This is the third entry in what I hope will become a book-length series of posts. That result, if it comes to pass, will amount to an unorthodox economics textbook. Here are the chapters that have been posted to date:
1. What Is Economics?
2. Pitfalls
3. What Is Scientific about Economics?
4. A Parable of Political Economy
5. Economic Progress, Microeconomics, and Macroeconomics
Perhaps the biggest pitfall that awaits an economist, student of economics, or reader of economic literature is the belief that economics is a science because of its mathematical and statistical content. David S. D’Amato takes a clear-headed view in “Is Economics a Hard Science?” (The American Spectator, January 4, 2017):
[E]conomists and social scientists are gathering and analyzing statistical data constantly. [But] those data are limited by the density of the causal atmosphere of the environment from which they emerge, a rich and variable sea of causes and effects. Isolating one or even a few factors becomes impossible.

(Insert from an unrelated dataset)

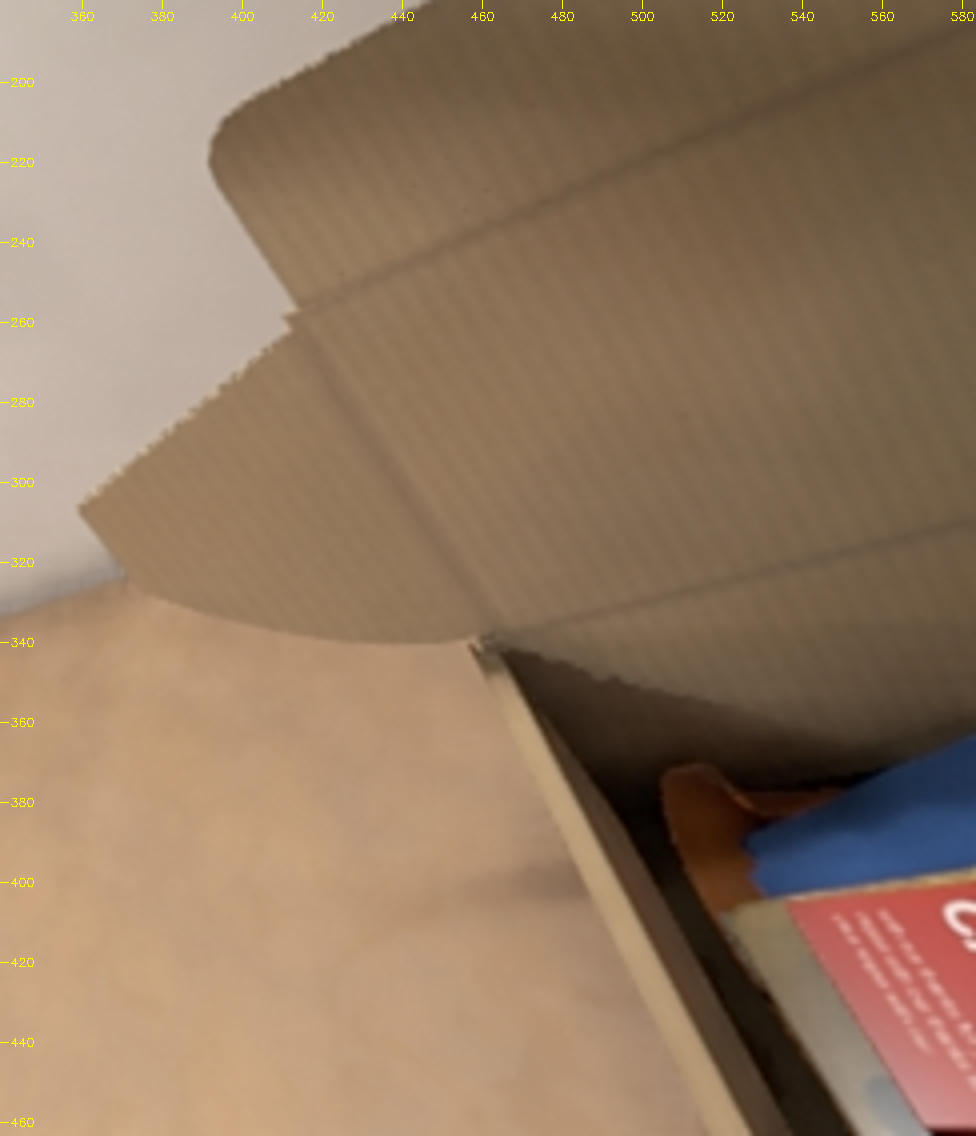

As Jim Manzi explains in his book Uncontrolled, “[W]e can never be sure that any experiment actually has controlled for every possible alternative cause of an outcome.” And while this is, of course, true in every field of inquiry, the problem is especially acute within the social sciences, so-called. That’s because, as Manzi observes, “human social organizations have a causal density that dwarfs anything astrophysics considers.”…
For any given observable phenomenon, the scientist must attempt to parse a convoluted web of actual and potential causes. Unable to control the experiment, its environmental inputs, groups, etc., the social scientist is unable to know whether the hypothesis being tested has been confirmed. This causal density means economic data must always be the subject of several competing explanations, informed by ideology and extra-economic social theory…

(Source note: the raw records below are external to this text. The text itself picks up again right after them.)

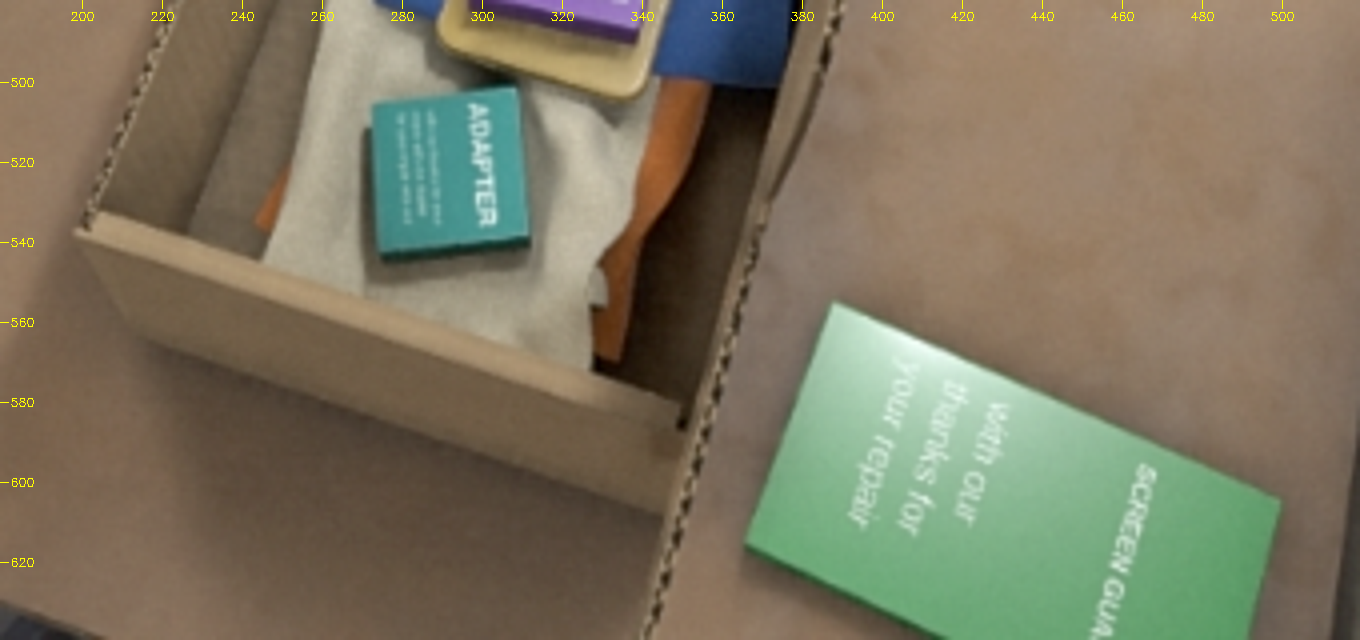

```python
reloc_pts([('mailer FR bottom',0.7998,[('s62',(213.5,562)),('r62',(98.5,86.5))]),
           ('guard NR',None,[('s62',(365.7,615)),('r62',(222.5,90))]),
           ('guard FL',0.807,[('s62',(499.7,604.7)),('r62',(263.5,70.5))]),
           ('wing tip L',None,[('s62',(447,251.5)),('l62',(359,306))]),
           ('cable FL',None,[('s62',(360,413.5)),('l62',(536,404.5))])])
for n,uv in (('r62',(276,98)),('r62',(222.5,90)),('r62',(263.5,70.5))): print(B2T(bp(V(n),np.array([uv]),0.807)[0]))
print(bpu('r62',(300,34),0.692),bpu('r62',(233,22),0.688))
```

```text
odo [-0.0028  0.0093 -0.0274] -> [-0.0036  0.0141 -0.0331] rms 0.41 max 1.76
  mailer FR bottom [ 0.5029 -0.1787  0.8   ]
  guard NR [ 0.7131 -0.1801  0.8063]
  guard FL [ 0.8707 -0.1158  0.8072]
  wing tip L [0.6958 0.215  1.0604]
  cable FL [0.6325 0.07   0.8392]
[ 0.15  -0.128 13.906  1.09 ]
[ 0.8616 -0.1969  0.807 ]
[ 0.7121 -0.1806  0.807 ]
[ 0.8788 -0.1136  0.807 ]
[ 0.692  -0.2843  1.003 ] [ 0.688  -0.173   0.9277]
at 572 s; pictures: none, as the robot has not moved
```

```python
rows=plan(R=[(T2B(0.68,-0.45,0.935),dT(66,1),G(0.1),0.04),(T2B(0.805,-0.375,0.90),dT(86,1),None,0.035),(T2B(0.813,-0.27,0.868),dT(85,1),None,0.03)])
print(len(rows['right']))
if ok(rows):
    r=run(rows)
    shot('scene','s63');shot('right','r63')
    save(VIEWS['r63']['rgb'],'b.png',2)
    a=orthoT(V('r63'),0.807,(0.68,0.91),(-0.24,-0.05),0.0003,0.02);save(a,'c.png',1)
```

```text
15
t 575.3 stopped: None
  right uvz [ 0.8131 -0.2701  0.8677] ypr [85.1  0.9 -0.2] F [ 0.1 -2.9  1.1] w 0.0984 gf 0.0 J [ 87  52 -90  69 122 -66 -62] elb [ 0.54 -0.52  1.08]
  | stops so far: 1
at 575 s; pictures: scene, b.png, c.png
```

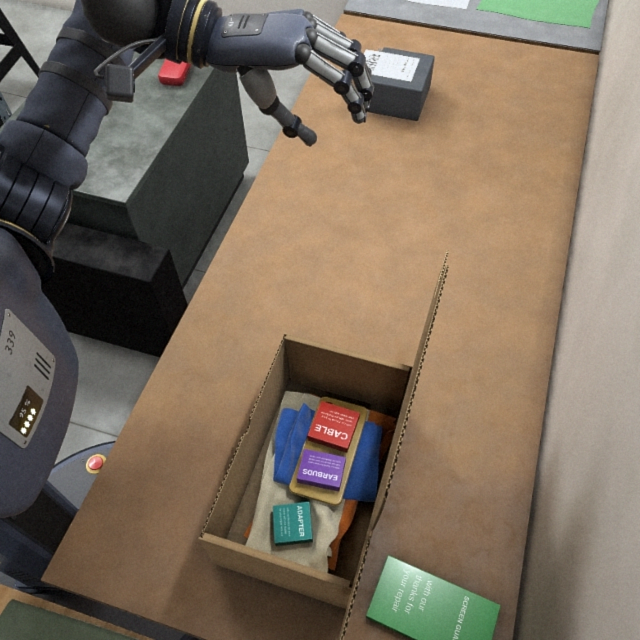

…The great classical liberal political economist Jean-Baptiste Say foresaw the complacency of today’s economists, their tendency to oversell the power of data and mathematics. Anticipating the praxeology of Ludwig von Mises, Say held the proper foundations for economics are “the rigorous deductions of undeniable general facts,” not “new particular fact[s]” (i.e., statistics), but basic laws of human action….
If empirical data are often too messy, too causally intricate, without the help of a philosophical or interpretative framework, then mathematical models are in a sense too neat to tell us very much about reality; they reduce enormously complex concepts and arguments about economic behavior to sterile formulae. Sometimes this is useful, as in the case of an economic model that explains the relationship between supply and demand. But as economists address their model-building processes to more difficult questions, the serviceability of the models diminishes. And if we are to believe the critics of “mathiness,” whom we can find all over the spectrum of ideas, the preoccupation with practically useless mathematical models has all but completely overtaken the economics profession.

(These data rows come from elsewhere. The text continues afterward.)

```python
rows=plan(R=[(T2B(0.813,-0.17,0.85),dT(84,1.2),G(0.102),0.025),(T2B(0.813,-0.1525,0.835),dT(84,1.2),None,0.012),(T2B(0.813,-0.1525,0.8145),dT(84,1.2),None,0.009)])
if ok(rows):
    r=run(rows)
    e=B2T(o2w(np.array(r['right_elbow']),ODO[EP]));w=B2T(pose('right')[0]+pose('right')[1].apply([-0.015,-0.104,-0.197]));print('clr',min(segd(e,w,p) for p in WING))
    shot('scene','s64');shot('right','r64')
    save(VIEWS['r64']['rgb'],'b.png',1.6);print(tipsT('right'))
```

Mathematical models, agglomerations of equations using multivariable calculus, are, it turns out, not a language suited to the task of describing something as dynamic as human behavior. Among the axioms of modern economics is the idea that economic value is something assigned to good and services subjectively by individual buyers and sellers. As Austrian School economists frequently point out, there is an irreducible subjectivity at the heart of all economic action. This explanation of value in terms of subjective preference and marginal utility replaced classical theories that made value a function of the quantities of labor expended during a good’s production. If value subjectivism holds, then, for example, one’s partiality for Chicago-style pizza as opposed to New York-style pizza is simply not the kind of preference that can be quantified. There is, as the saying goes, no accounting for taste.
It’s a simple example, but it points to a much more general and far-reaching truth: Formal logic and mathematics are not a stable foundation for the economist. This has been borne out by the inability of computer models to anticipate the movements of actual markets. For all their complex mathematics and pretensions to rigorousness, these models rely on crude oversimplifications. As New York University economist Mario J. Rizzo notes, “Ceteris paribus prediction is prediction of ‘stylized facts,’” whose connection to the real world is tenuous at best.
Yet, as Arnold Kling explains in “An Important Emerging Economic Paradigm” (TCS Daily, March 2, 2005), many (perhaps most) economists have lost sight of the axioms of economics in their misplaced zeal to emulate the methods of the physical sciences:
The most distinctive trend in economic research over the past hundred years has been the increased use of mathematics. In the wake of Paul Samuelson’s (Nobel 1970) Ph.D dissertation, published in 1948, calculus became a requirement for anyone wishing to obtain an economics degree. By 1980, every serious graduate student was expected to be able to understand the work of Kenneth Arrow (Nobel 1972) and Gerard Debreu (Nobel 1983), which required mathematics several semesters beyond first-year calculus.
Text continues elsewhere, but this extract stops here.